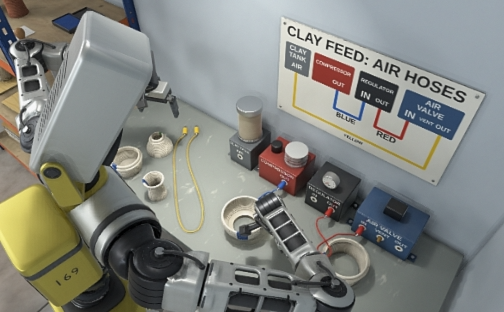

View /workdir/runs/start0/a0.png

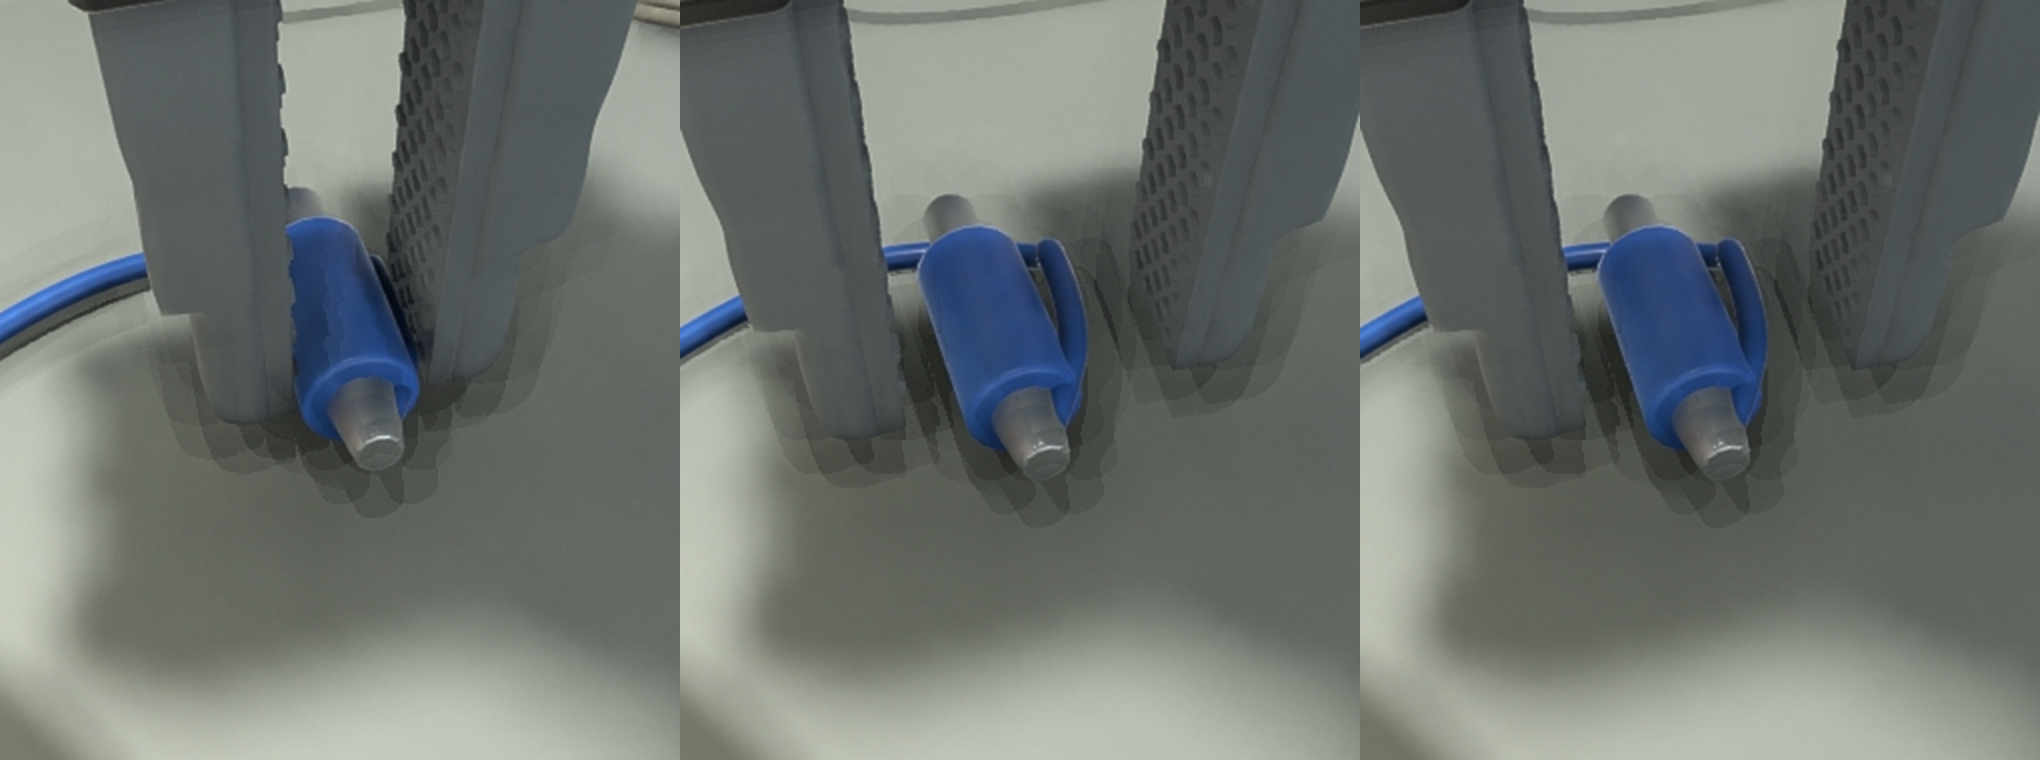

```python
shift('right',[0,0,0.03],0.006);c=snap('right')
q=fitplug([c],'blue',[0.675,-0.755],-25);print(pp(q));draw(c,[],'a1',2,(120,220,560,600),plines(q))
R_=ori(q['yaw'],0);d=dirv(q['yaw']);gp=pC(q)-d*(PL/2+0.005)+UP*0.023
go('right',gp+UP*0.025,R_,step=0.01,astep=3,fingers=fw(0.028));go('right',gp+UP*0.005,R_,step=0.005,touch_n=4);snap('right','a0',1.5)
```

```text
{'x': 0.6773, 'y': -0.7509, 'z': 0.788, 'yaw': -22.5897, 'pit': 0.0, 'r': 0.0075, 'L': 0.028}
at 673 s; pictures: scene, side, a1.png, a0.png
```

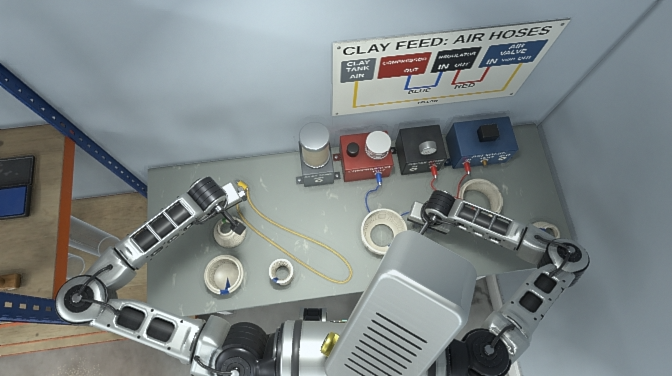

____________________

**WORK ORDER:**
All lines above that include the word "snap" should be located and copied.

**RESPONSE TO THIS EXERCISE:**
shift('right',[0,0,0.03],0.006);c=snap('right')
go('right',gp+UP*0.025,R_,step=0.01,astep=3,fingers=fw(0.028));go('right',gp+UP*0.005,R_,step=0.005,touch_n=4);snap('right','a0',1.5)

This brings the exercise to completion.